この記事の連載

 世界最高峰のドリームチーム、米マイクロソフト社・シニアソフトウェアエンジニアの牛尾剛さん。44歳で米マイクロソフトに転職し、5年前からアメリカでAzure Functionsというクラウドサービスのエンジニアとして働いている。牛尾さんの著書である、世界一流のエンジニアたちの「思考法(マインドセット)」を綴った『世界一流エンジニアの思考法』も話題だ。牛尾さんが働く世界一流のグローバル企業にも、ジェンダー不平等はあるのか。「世界一」の職場での働き方を聞いた。


──日本はOECD加盟38カ国のなかで高等教育機関における自然科学・数学・統計学分野の卒業・修了生に占める女性の割合が最低という、世界的に理系女子が少ない国ですが、アメリカでは女性エンジニアが多く活躍しているのですか?

 日本に比べたら圧倒的に多いと思います。その人が優秀か否かという差はあっても、「女性」「男性」という区別はありません。

 女性エンジニアのなかには「もうちょっと女性が多くいたらいいな」と言っている人もいますが、人口の半分は女性ですし、プログラムを組むのに性差があるわけではないので、性別で雇用の機会を奪うなんて、会社にとっても大きな損失だと思います。
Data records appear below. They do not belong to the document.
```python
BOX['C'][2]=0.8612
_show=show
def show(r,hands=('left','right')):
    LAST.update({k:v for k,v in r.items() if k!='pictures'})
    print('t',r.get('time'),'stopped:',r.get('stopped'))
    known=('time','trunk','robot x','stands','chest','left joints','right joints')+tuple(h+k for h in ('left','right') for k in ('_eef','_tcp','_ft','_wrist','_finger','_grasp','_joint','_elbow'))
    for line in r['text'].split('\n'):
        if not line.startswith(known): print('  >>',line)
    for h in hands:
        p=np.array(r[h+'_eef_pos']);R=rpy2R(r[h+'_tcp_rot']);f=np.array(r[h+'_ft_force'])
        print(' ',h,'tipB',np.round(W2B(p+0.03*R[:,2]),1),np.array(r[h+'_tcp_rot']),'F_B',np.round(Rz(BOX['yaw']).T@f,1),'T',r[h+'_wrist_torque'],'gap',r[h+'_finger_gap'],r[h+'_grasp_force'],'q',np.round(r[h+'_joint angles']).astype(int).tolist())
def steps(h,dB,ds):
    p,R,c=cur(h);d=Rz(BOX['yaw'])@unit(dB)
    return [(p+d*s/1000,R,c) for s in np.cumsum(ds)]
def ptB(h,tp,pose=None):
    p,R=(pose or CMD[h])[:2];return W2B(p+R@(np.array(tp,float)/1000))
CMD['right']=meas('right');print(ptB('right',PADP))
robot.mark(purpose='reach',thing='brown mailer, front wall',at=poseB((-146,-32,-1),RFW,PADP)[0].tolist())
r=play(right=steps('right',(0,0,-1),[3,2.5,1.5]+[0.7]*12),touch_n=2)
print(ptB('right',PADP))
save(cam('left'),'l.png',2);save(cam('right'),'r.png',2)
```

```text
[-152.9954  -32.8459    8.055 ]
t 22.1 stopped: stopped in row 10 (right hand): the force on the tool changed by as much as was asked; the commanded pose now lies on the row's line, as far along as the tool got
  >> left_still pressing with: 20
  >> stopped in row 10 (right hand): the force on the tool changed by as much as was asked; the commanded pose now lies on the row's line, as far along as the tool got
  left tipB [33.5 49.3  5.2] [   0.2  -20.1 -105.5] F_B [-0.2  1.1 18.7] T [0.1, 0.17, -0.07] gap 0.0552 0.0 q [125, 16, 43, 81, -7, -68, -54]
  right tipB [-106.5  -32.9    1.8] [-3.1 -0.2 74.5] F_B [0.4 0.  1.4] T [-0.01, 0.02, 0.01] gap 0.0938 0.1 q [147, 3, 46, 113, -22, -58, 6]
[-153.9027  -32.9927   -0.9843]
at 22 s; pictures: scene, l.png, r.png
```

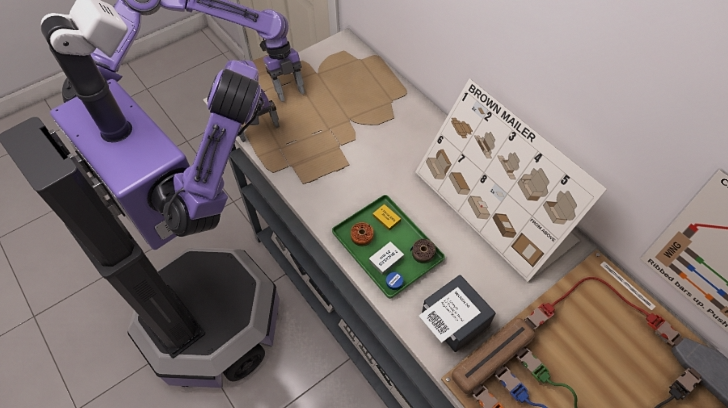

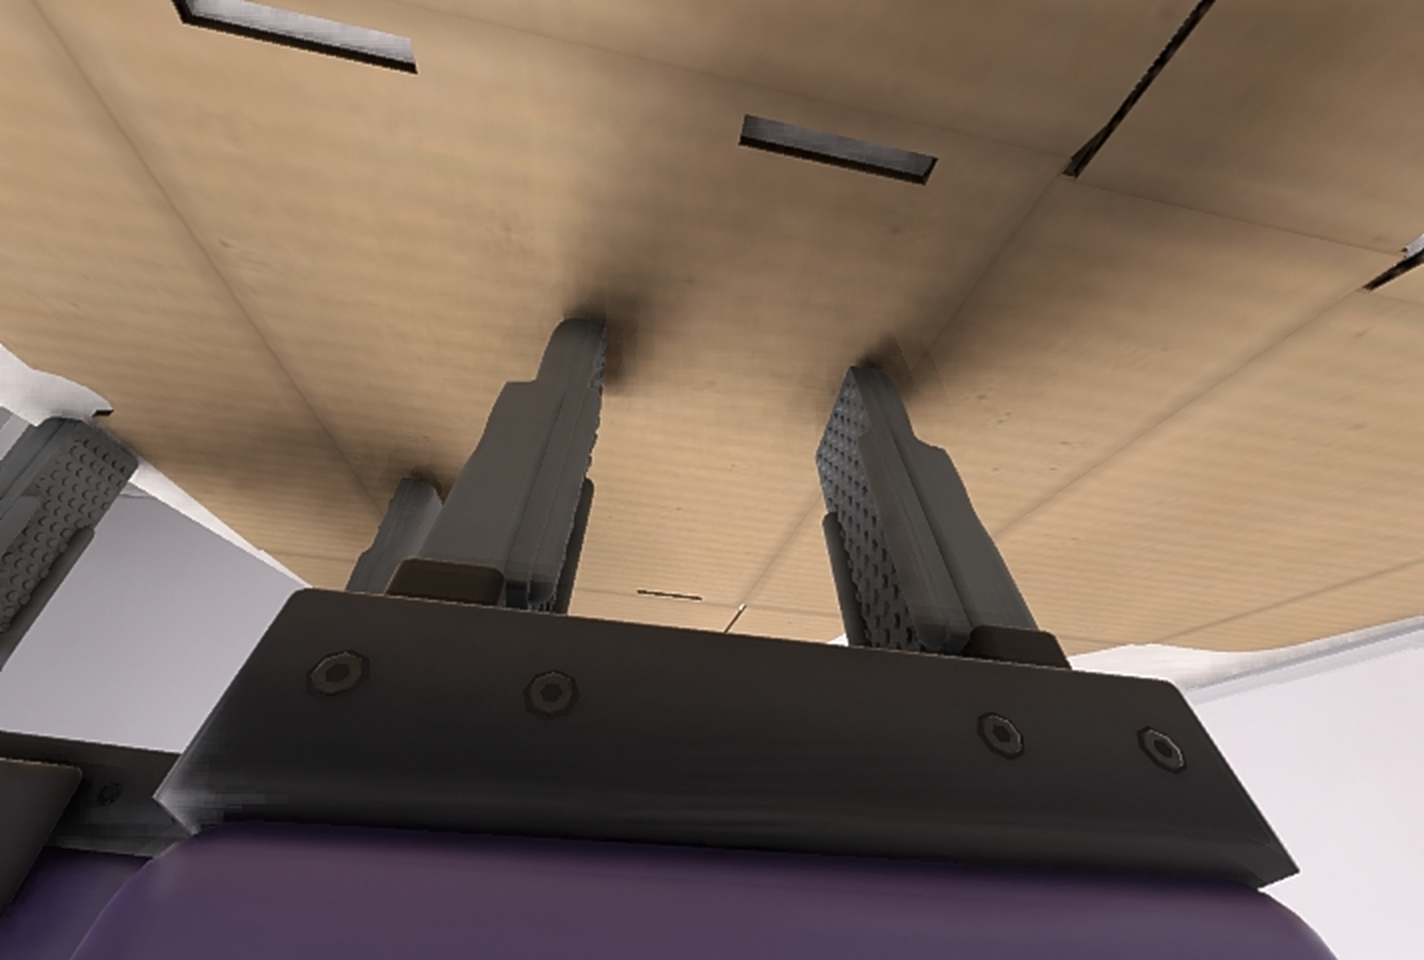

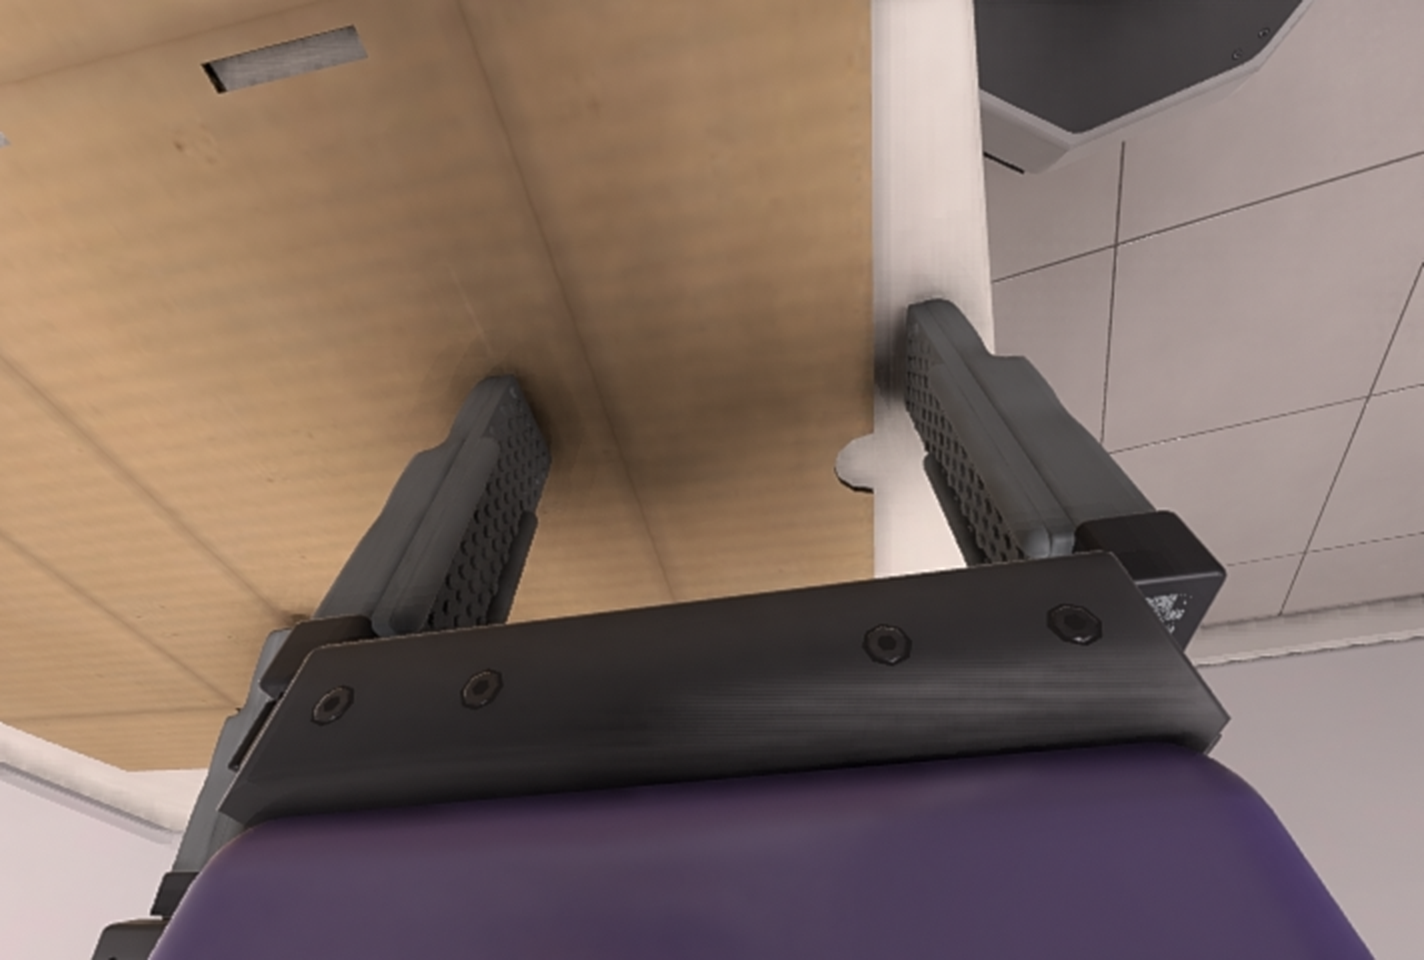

──昨年、男女の賃金格差を研究されていたクラウディア・ゴールディンさんがノーベル経済学賞を受賞されたことで、労働市場のジェンダー不平等は日本特有の問題ではないのだと気づいた人も多かったと思います。アメリカでも「ガラスの天井(グラスシーリング)」を感じることはありますか?

 少なくともマイクロソフトでは「あの人には敵わない」と思うことはあっても、「男性だから優秀」「女性だからできない」という考え方は一切ありません。

 実際、プリンシパルエンジニアのグレナはひときわ優秀なエンジニアとしてみんなから一目置かれている若手の女性です。また、僕のマネージャーのプラグナーも抜きん出て優秀な女性です。プラグナーは10人くらいのチームメンバーの状況を完璧に理解し、常にみんなが快適に働ける場をつくってくれる敏腕マネージャーですが、指示ではなく、それぞれが自分で考えてできるように手助けをしてくれるので、チームメンバーの個々の能力向上にも大きく貢献しています。

 僕は男性なので、日本にいたときは同僚の女性がグラスシーリングで苦しんでいるのを見て、そういうのがあるんだなと頭で理解するくらいでしたが、アメリカに来てはじめて、日本がいかにジェンダー不平等な社会だったかを実感しています。